В этих смысловых оттенках, которые ни одна из сторон не имела желания особенно акцентировать, проявляется разница антиаристократизма славянофильского, с одной стороны, и того, чьим выразителем в данном случае оказывается Беляев, который по существу куда ближе в данном случае к взглядам М. П. Погодина – идее демократического царства, где равенство обретается в равном бесправии перед монархом.
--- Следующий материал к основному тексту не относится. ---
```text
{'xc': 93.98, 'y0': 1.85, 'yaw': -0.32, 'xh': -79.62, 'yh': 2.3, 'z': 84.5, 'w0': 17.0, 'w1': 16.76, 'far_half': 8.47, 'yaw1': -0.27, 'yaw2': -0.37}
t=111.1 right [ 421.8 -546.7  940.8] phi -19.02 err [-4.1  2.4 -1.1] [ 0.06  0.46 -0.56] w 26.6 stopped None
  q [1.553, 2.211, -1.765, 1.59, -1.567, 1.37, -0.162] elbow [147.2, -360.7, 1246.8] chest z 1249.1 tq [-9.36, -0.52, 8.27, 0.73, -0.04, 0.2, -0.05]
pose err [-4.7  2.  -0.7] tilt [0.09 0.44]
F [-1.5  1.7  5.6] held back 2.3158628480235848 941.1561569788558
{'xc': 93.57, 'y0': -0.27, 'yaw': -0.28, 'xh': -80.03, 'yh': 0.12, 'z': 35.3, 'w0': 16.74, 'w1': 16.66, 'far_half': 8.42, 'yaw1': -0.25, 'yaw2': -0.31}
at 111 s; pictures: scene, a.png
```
Впрочем, маловероятно, чтобы представленный текст не удовлетворил Самарина по этим основаниям – с одной стороны, он был представлен слишком поздно, когда реформаторское оживление в отношении земств сменилось после каракозовского выстрела неопределенным «консерватизмом», с другой – историческая конкретизация, осуществленная Беляевым, произошла в ущерб концептуальной отчетливости в первую очередь столь ценимого славянофилами противопоставления земского и государственного начал: в эмпирическом материале Беляева они упорно срастались в слабо дифференцированную массу, лишь время от времени сопровождаемую программными уточнениями, не находящими опоры в тексте, до некоторой степени подтверждая злой отзыв Б. Н. Чичерина, писавшего в мемуарах о Беляеве как об архивном труженике, «который всю свою жизнь рылся в древних грамотах, но был совершенно лишен способности их понимать»
Сам Беляев оставался близок к славянофильскому кругу вплоть до своей кончины, а после его смерти именно А. И. Кошелев, в свое время издававший и редактировавший «Русскую беседу», в которой публиковался Беляев, взял на себя не только материальные издержки по подготовке и опубликованию текста «Лекций по истории русского законодательства», но и уговорил «наследников собрать все собственноручные тетради лекций покойного» и приискал ученика Беляева, С. Петровского, согласившегося выполнить работу по редактированию и изданию
2.2. Александр Герцен
Советский Герцен
Герцен с молодых лет мыслил себя существом исключительным – тем, чья жизнь достойна увековечения и над чьим опытом и размышлениями будут задумываться еще много поколений после него. Такая претензия показалась бы странной и смешной, не осуществись она вполне – подобно тому, как мы, читая «Божественную комедию», ничуть не удивляемся строкам Данте, в которых он помещает себя в круг величайших поэтов, поскольку для нас, как, впрочем, уже для ближайших потомков Данте, ясна банальная справедливость подобного решения – и автор лишь фиксирует данность. Впрочем, тот же casus Dante показателен и в ином отношении – история восприятия Данте, попыток осмыслить его произведения и его жизнь (в разных сочетаниях, используя одно как «ключ» к другому, и наоборот) говорит нередко больше о времени, когда пишутся тексты «о нем», чем о временах Данте. Так и в нашем случае речь пойдет о Герцене как «символическом персонаже» – точке схода разнообразных дискуссий, персонаже, через которого нередко больше раскрывается в позициях дискутирующих, чем в объекте их разговора.